Slime Time

Spring 2019
Jann Vendetti examines snail fossils with student

Jann Vendetti ’01 and Caitlyn Butze ’21 looking at fossil snails in the NHM Invertebrate Paleontology collection. Photo by Chris Stoltz

Consider the slug. Slimy and slow, they are few people’s favorite animal. But look closer, as biologist Jann Vendetti ’01 does, and you may gain a whole new appreciation for these slippery invertebrates. For starters, Vendetti says, “sea slugs and certain sea snails are breathtakingly beautiful,” all riotous flares of neon pink and electric blue. And even common land slugs have some, ahem, astonishing attributes. “When you cut open a slug, its penis takes up a fourth of its body,” Vendetti says. “Some of them have elaborate means by which they intertwine their phalluses and both inseminate each other. I have learned to be in awe of their weirdness.”
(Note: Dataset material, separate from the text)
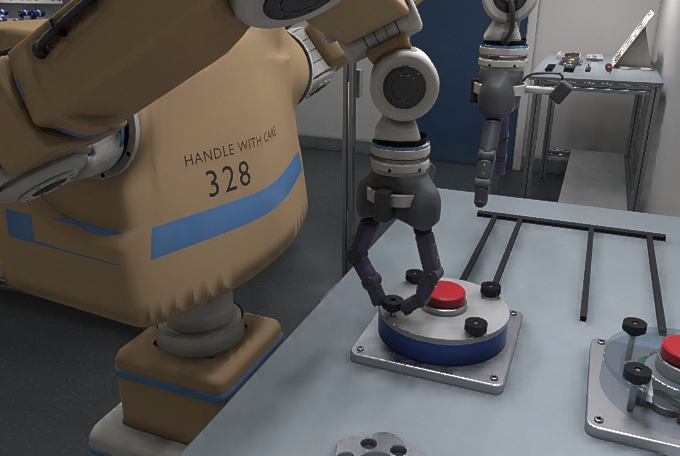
As a malacologist — someone who studies mollusks — Vendetti is most fascinated by the incredible biodiversity of these creatures. While the world has approximately 5,000 species of mammals — from dogs to whales — it has more than 65,000 species of snails and slugs. Vendetti’s job as Twila Bratcher Chair in Malacological Research at the Natural History Museum of Los Angeles County is to catalog, classify, and study the museum’s incredible array of specimens. Vendetti’s work is not just an academic exercise, but has practical applications as well. Southern California imports materials from all over the world — tiles from Italy and plants from Florida — that could be carrying hitchhikers. “If certain pest snails or slugs get into our crops, it could be devastating,” she says. So, as part of her work, Vendetti has enlisted the help of Los Angeles community members to track both native and introduced species.

Vendetti grew up in New Jersey, but fell in love with biology during childhood summer visits to her grandparents’ home in coastal Maine. “I would find a tidepool with 100 different living things in it.  It was magical,” she says. “A lot of kids had their tidepool phase, but I never grew out of that.” At Colgate, she started out as a biology major, but due to a scheduling fluke, ended up taking Invertebrate Paleontology with Professor Connie Soja. “In the morning, I learned the history of life of echinoderms, and in the afternoon, we learned the modern diversity of that group in Invertebrate Zoology,” Vendetti remembers. The experience made her fascinated with evolution, so she double majored in geology and biology, took Evolution with Professor Damhnait McHugh, and later published a paper with Soja that classified an unknown fossil specimen. At the Natural History Museum, she is also the acting assistant curator of invertebrate paleontology, so that fortuitous scheduling conflict paid off.

snailAfter graduation, Vendetti attended the University of California, Berkeley to study paleontology and molecular phylogenetics, a field that uses DNA to reconstruct evolutionary relationships between species. She gravitated toward slugs and snails for their incredible biodiversity, including species that might look the same but have evolved independently, a phenomenon known as “cryptic diversity.” Using DNA, Vendetti has been able to tease out these differences and create complex evolutionary family trees. Along the way, she’s named some newfound species, and has even had a colleague name a species after her — a sea slug from the Philippines named Polybranchia jannae.

In her current role at the Natural History Museum, Vendetti has shared her fascination through a project called SLIME (Snails and Slugs Living in Metropolitan Environments), which enlists community members to create a census of local land-living snails and slugs. Using the smartphone app iNaturalist, participants take pictures of snails and slugs and send them to the SLIME project where Vendetti and others identify them. Already, the project has racked up more than 10,000 observations and documented five species never seen in the Los Angeles area — including one never seen in the United States. Vendetti recently published a paper on those findings for the American Malacological Bulletin, naming some contributing project members as co-authors. She hopes this project gives participants a new appreciation for biodiversity they may have not noticed before — or worse, wrinkled their noses at. “A species may not seem interesting at first,” says Vendetti, “but after learning more about it, it can become fascinating. Evolution is amazing.”